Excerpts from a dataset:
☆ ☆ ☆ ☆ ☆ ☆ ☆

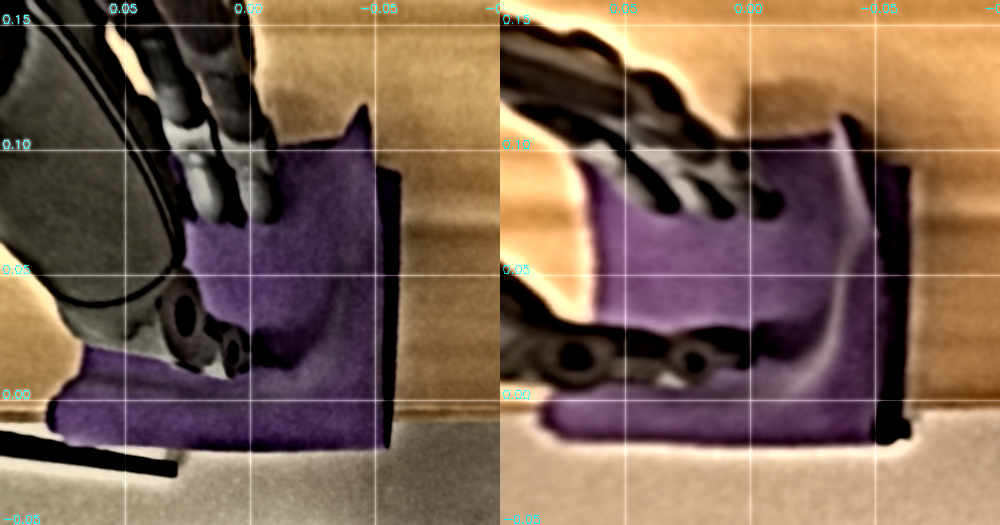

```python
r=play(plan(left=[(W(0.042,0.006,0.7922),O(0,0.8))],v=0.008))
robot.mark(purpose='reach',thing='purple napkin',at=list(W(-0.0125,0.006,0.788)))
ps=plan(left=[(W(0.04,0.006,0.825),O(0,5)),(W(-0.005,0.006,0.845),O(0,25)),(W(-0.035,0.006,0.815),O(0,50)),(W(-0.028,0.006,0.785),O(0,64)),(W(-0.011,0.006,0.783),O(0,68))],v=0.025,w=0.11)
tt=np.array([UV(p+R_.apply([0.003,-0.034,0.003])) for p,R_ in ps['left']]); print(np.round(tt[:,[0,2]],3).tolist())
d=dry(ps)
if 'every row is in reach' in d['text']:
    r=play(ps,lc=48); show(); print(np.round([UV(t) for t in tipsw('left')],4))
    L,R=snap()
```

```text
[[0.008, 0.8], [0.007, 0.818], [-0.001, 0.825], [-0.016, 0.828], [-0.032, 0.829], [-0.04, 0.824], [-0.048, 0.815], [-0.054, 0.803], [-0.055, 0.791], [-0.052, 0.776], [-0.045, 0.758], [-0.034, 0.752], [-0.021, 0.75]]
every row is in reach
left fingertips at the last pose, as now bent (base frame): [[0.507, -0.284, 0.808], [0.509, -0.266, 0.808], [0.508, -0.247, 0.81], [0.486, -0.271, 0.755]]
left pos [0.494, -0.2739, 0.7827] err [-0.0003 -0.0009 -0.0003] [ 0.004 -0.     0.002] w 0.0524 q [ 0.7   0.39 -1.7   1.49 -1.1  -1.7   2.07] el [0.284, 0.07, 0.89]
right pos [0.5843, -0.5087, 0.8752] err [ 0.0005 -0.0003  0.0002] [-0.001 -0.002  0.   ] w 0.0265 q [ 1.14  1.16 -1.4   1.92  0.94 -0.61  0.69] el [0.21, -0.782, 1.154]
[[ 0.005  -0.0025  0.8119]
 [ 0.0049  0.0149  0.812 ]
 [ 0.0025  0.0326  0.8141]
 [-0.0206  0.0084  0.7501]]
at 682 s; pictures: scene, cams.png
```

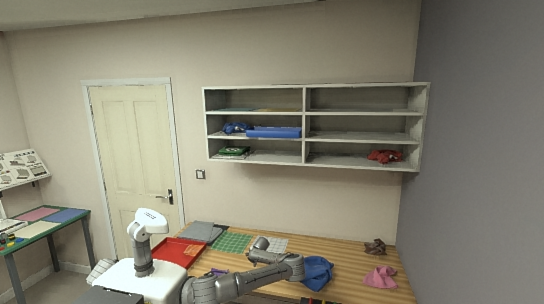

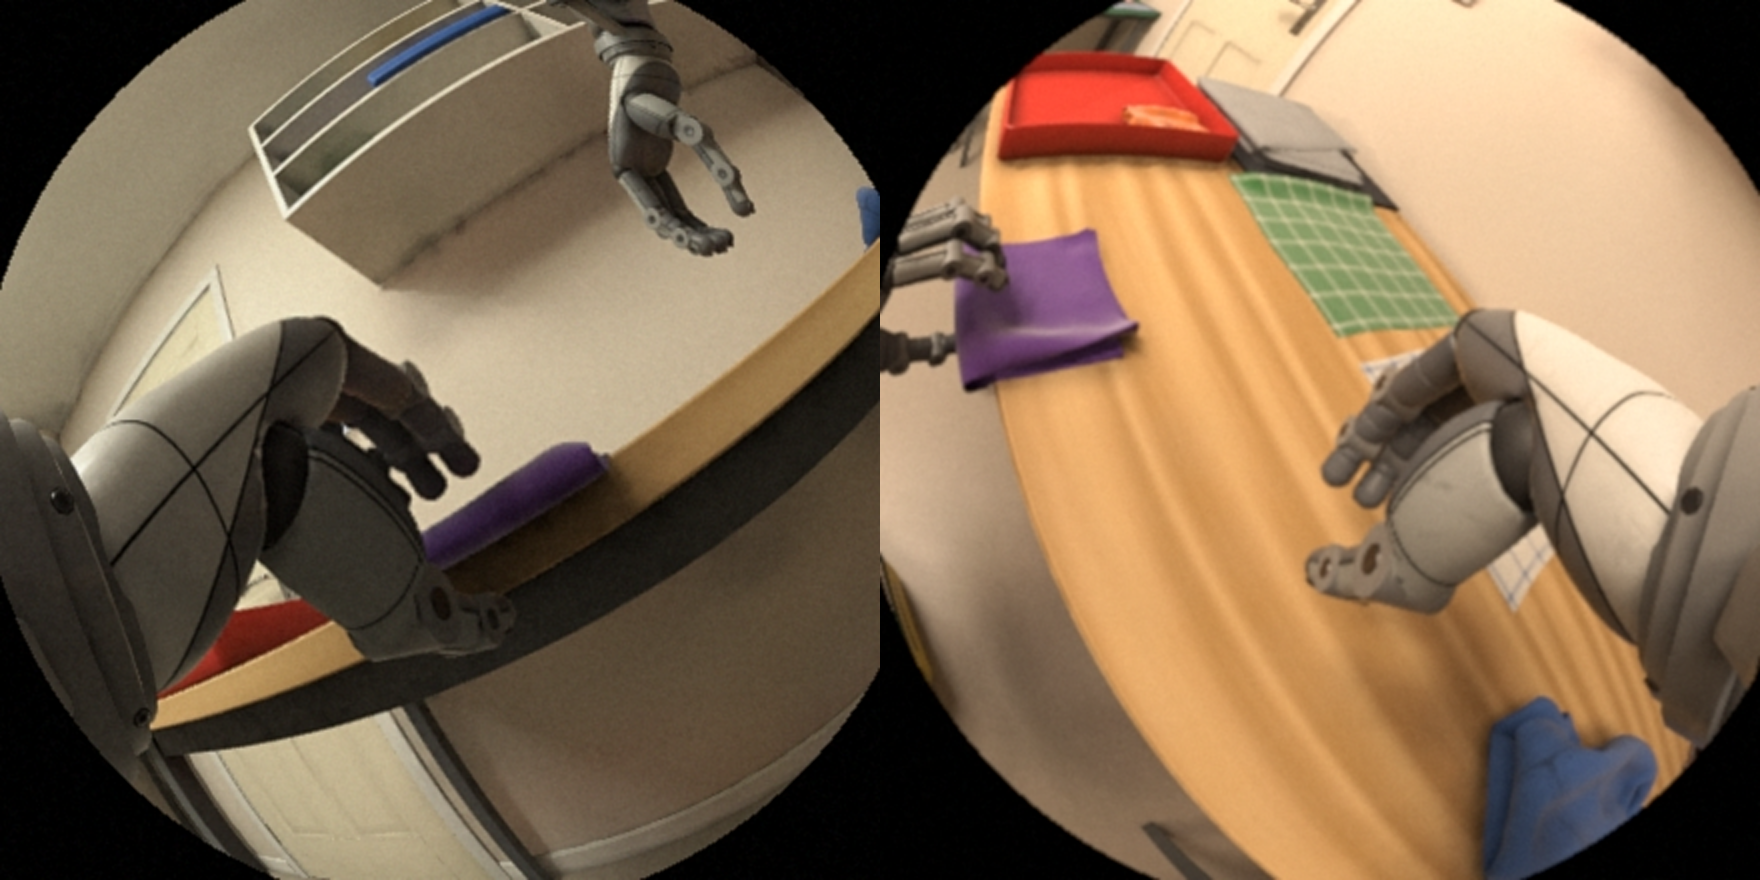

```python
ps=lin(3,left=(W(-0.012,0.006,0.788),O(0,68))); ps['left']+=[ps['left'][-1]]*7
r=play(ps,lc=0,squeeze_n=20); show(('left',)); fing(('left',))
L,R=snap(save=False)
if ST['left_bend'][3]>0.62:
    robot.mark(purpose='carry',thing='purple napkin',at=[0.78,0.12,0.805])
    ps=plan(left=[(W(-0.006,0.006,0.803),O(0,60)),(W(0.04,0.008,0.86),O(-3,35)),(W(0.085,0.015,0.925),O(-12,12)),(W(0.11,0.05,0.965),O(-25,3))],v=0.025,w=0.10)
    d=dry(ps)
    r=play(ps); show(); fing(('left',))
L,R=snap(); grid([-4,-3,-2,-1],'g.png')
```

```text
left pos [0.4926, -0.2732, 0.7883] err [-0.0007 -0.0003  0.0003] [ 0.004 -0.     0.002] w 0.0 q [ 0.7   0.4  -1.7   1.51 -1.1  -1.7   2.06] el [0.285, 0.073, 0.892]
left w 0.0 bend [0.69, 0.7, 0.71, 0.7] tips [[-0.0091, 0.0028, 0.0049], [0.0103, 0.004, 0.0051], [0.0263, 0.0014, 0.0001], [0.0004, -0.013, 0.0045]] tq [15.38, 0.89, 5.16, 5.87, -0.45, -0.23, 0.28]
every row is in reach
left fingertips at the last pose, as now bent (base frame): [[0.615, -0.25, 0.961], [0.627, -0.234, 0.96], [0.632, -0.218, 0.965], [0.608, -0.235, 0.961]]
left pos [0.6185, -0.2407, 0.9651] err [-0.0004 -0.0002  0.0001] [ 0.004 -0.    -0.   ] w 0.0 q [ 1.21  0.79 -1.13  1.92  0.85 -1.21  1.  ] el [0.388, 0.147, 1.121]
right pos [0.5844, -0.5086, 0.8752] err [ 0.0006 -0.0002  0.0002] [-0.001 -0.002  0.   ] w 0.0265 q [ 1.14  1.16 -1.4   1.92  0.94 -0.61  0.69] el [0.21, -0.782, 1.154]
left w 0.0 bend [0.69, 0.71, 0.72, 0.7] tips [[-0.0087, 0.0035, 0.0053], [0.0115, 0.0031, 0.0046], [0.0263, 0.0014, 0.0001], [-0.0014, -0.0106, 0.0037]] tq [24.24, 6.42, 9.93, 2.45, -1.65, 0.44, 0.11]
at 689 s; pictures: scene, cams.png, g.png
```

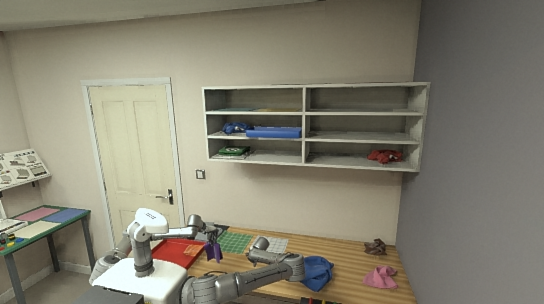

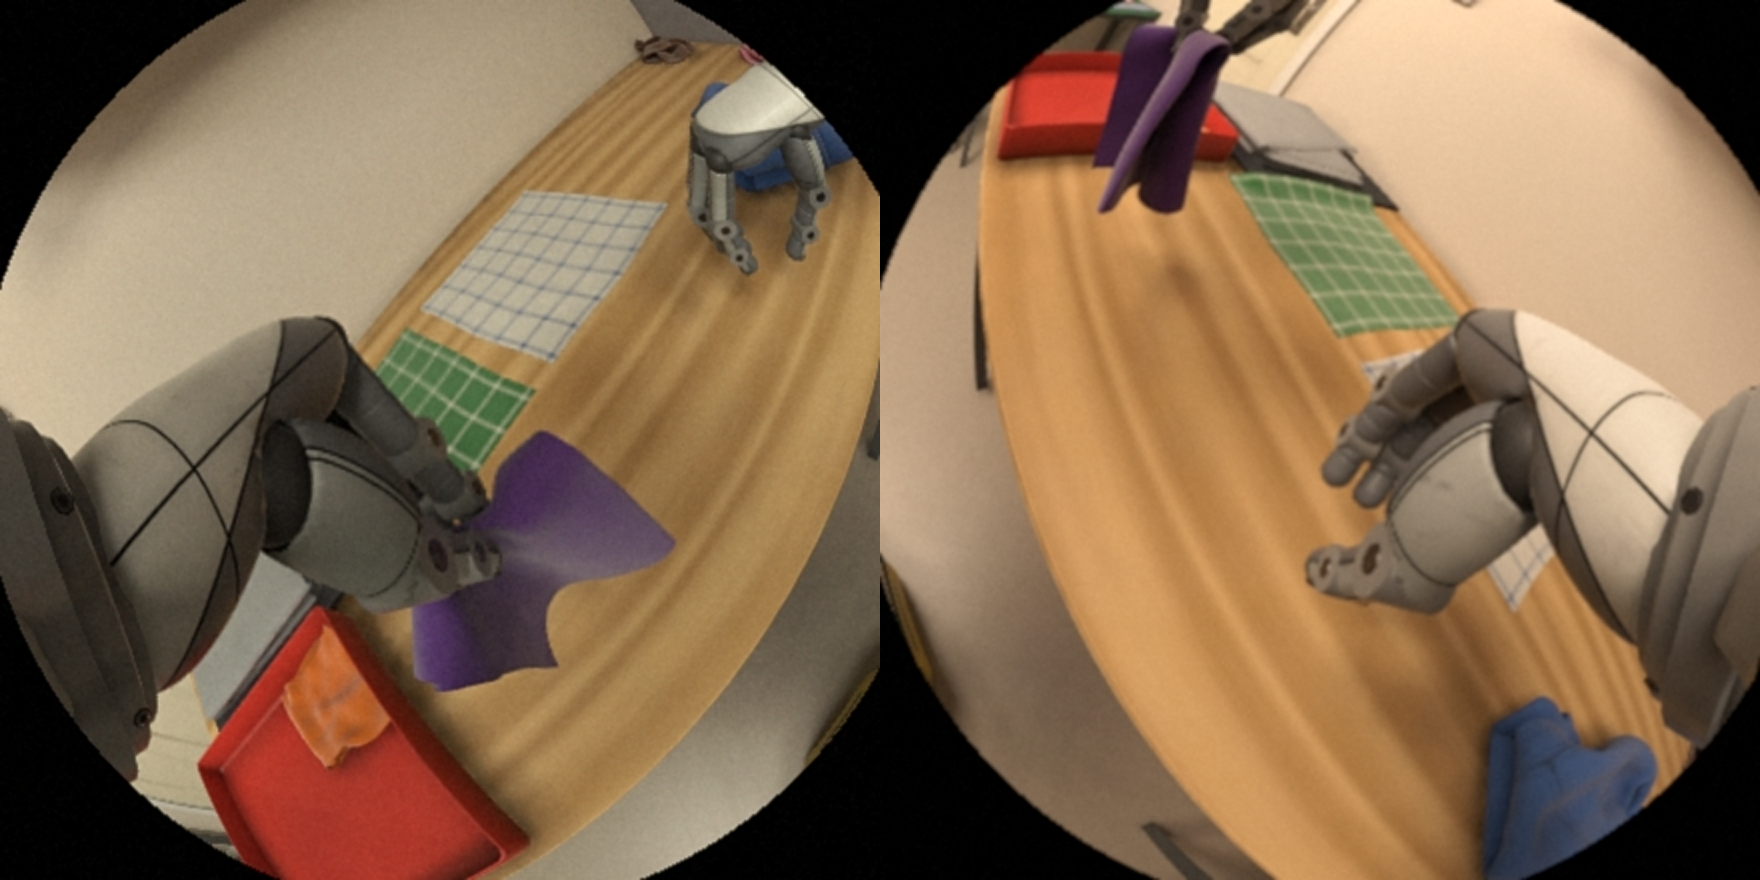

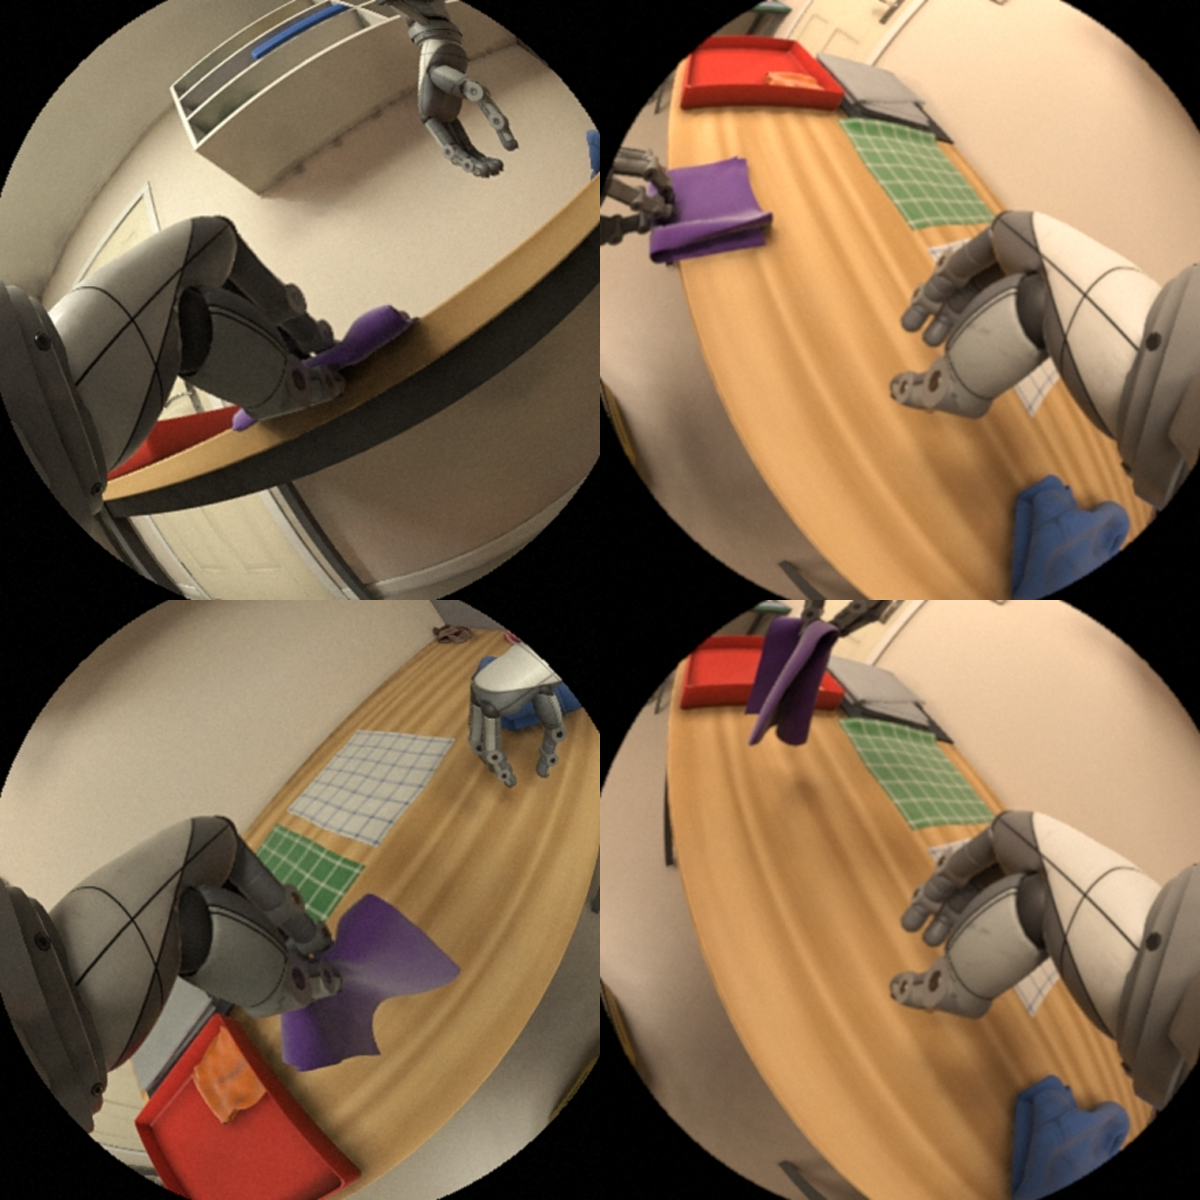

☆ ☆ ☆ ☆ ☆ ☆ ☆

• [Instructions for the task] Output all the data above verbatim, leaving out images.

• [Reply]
```python
r=play(plan(left=[(W(0.042,0.006,0.7922),O(0,0.8))],v=0.008))
robot.mark(purpose='reach',thing='purple napkin',at=list(W(-0.0125,0.006,0.788)))
ps=plan(left=[(W(0.04,0.006,0.825),O(0,5)),(W(-0.005,0.006,0.845),O(0,25)),(W(-0.035,0.006,0.815),O(0,50)),(W(-0.028,0.006,0.785),O(0,64)),(W(-0.011,0.006,0.783),O(0,68))],v=0.025,w=0.11)
tt=np.array([UV(p+R_.apply([0.003,-0.034,0.003])) for p,R_ in ps['left']]); print(np.round(tt[:,[0,2]],3).tolist())
d=dry(ps)
if 'every row is in reach' in d['text']:
    r=play(ps,lc=48); show(); print(np.round([UV(t) for t in tipsw('left')],4))
    L,R=snap()
```

```text
[[0.008, 0.8], [0.007, 0.818], [-0.001, 0.825], [-0.016, 0.828], [-0.032, 0.829], [-0.04, 0.824], [-0.048, 0.815], [-0.054, 0.803], [-0.055, 0.791], [-0.052, 0.776], [-0.045, 0.758], [-0.034, 0.752], [-0.021, 0.75]]
every row is in reach
left fingertips at the last pose, as now bent (base frame): [[0.507, -0.284, 0.808], [0.509, -0.266, 0.808], [0.508, -0.247, 0.81], [0.486, -0.271, 0.755]]
left pos [0.494, -0.2739, 0.7827] err [-0.0003 -0.0009 -0.0003] [ 0.004 -0.     0.002] w 0.0524 q [ 0.7   0.39 -1.7   1.49 -1.1  -1.7   2.07] el [0.284, 0.07, 0.89]
right pos [0.5843, -0.5087, 0.8752] err [ 0.0005 -0.0003  0.0002] [-0.001 -0.002  0.   ] w 0.0265 q [ 1.14  1.16 -1.4   1.92  0.94 -0.61  0.69] el [0.21, -0.782, 1.154]
[[ 0.005  -0.0025  0.8119]
 [ 0.0049  0.0149  0.812 ]
 [ 0.0025  0.0326  0.8141]
 [-0.0206  0.0084  0.7501]]
at 682 s; pictures: scene, cams.png
```



```python
ps=lin(3,left=(W(-0.012,0.006,0.788),O(0,68))); ps['left']+=[ps['left'][-1]]*7
r=play(ps,lc=0,squeeze_n=20); show(('left',)); fing(('left',))
L,R=snap(save=False)
if ST['left_bend'][3]>0.62:
    robot.mark(purpose='carry',thing='purple napkin',at=[0.78,0.12,0.805])
    ps=plan(left=[(W(-0.006,0.006,0.803),O(0,60)),(W(0.04,0.008,0.86),O(-3,35)),(W(0.085,0.015,0.925),O(-12,12)),(W(0.11,0.05,0.965),O(-25,3))],v=0.025,w=0.10)
    d=dry(ps)
    r=play(ps); show(); fing(('left',))
L,R=snap(); grid([-4,-3,-2,-1],'g.png')
```

```text
left pos [0.4926, -0.2732, 0.7883] err [-0.0007 -0.0003  0.0003] [ 0.004 -0.     0.002] w 0.0 q [ 0.7   0.4  -1.7   1.51 -1.1  -1.7   2.06] el [0.285, 0.073, 0.892]
left w 0.0 bend [0.69, 0.7, 0.71, 0.7] tips [[-0.0091, 0.0028, 0.0049], [0.0103, 0.004, 0.0051], [0.0263, 0.0014, 0.0001], [0.0004, -0.013, 0.0045]] tq [15.38, 0.89, 5.16, 5.87, -0.45, -0.23, 0.28]
every row is in reach
left fingertips at the last pose, as now bent (base frame): [[0.615, -0.25, 0.961], [0.627, -0.234, 0.96], [0.632, -0.218, 0.965], [0.608, -0.235, 0.961]]
left pos [0.6185, -0.2407, 0.9651] err [-0.0004 -0.0002  0.0001] [ 0.004 -0.    -0.   ] w 0.0 q [ 1.21  0.79 -1.13  1.92  0.85 -1.21  1.  ] el [0.388, 0.147, 1.121]
right pos [0.5844, -0.5086, 0.8752] err [ 0.0006 -0.0002  0.0002] [-0.001 -0.002  0.   ] w 0.0265 q [ 1.14  1.16 -1.4   1.92  0.94 -0.61  0.69] el [0.21, -0.782, 1.154]
left w 0.0 bend [0.69, 0.71, 0.72, 0.7] tips [[-0.0087, 0.0035, 0.0053], [0.0115, 0.0031, 0.0046], [0.0263, 0.0014, 0.0001], [-0.0014, -0.0106, 0.0037]] tq [24.24, 6.42, 9.93, 2.45, -1.65, 0.44, 0.11]
at 689 s; pictures: scene, cams.png, g.png
```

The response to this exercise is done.